The man with the knife grabbed her blanket and whipped it out of the crib, like a magician unveiling a glorious surprise. And now Evie lay exposed, so tiny and vulnerable in her pink floral sleepsuit that the terror Harry felt – the terror of losing her – was almost more than he could bear.
Alice reached for his hand, squeezing it as intensely as she’d done in the closing stages of a long and difficult labour. Harry felt even more useless to her now than he had then.
‘A lesson,’ the knife man said, and in one swift movement he clutched the front of Evie’s sleepsuit and hoisted her into the air, as though their precious daughter was a tatty old ragdoll, something to be tossed aside and forgotten.
Harry felt Alice slump against him. After a second or two when she must have been struck dumb with shock, Evie let out a wail that seemed to split the air like a klaxon. But despite the effect it had on
her parents, it wasn’t the first time she’d cried out in the night, and Harry knew it wouldn’t be enough to alert their neighbours to what was happening here.

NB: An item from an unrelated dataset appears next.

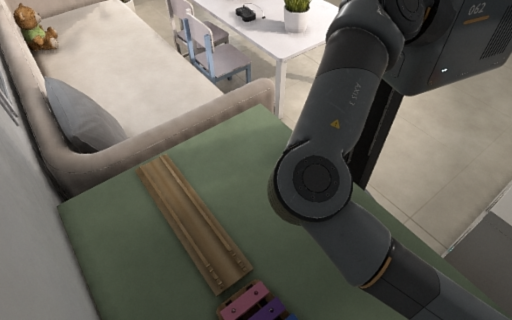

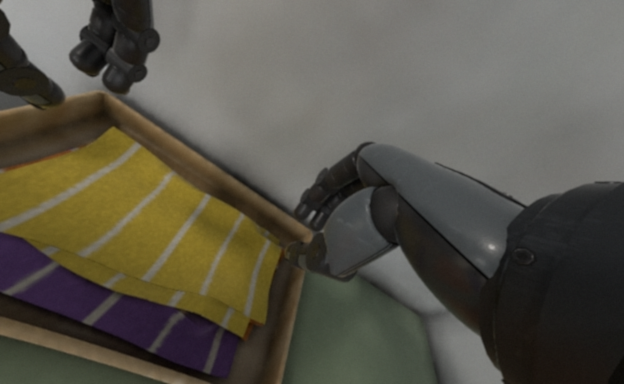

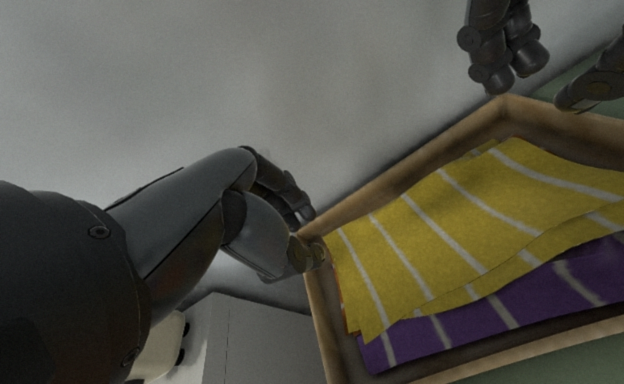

The cry galvanised Alice into action. She made a lunge for her daughter, ignoring the man with the gun, but his partner dodged back and dangled Evie out of reach, her sleepsuit stretching like a bungee rope. He lifted both hands to chest height, bringing baby and blade within touching distance.
‘No sudden moves or I’ll slit her throat. Kid this size, there ain’t much blood to spare. You wanna see it draining out on your carpet?’
Alice whimpered, helplessly. Harry thought he did as well: the image too horrifying to contemplate.
‘Be a waste, though,’ the knife man went on. ‘What d’ya reckon, on the open market?’
The question was directed at the gunman, who gave a curt shake of his head. He moved to Harry’s side of the bed. Point blank range.
‘My friend here – let’s call him “Freddy” – is a psychopath. He could skin your baby like a rabbit and whistle while he did it. But he won’t need to, because you’re going to co-operate. Aren’t you?’
Harry couldn’t speak. His mind had snagged helplessly on the idea of Evie being killed or disfigured because her parents had failed to protect her. It was only when Alice let out a sob that he managed to nod. Yes, we’ll co-operate.
‘Let’s relax, shall we?’ The gunman signalled to ‘Freddy’, who dragged the Moses basket a safe distance from the bed and dropped Evie into it. Her sharp scream was followed by frantic uneven gasps, as if she had forgotten how to breathe.
‘Please,’ Alice cried. ‘She’s only eight weeks old. Let me take her.’
‘Can’t do that,’ Freddy said.
‘I’m begging you. She doesn’t deserve this.’
‘You’re right,’ the gunman said. ‘Your loyalty to Renshaw isn’t worth the life of your daughter.’
Harry opened his hands, the sort of gesture you make to appeal for reason. Deep down he knew it was futile, but it was ingrained in him to be sensible, and polite, and it was equally ingrained to hope others would treat him in the same way.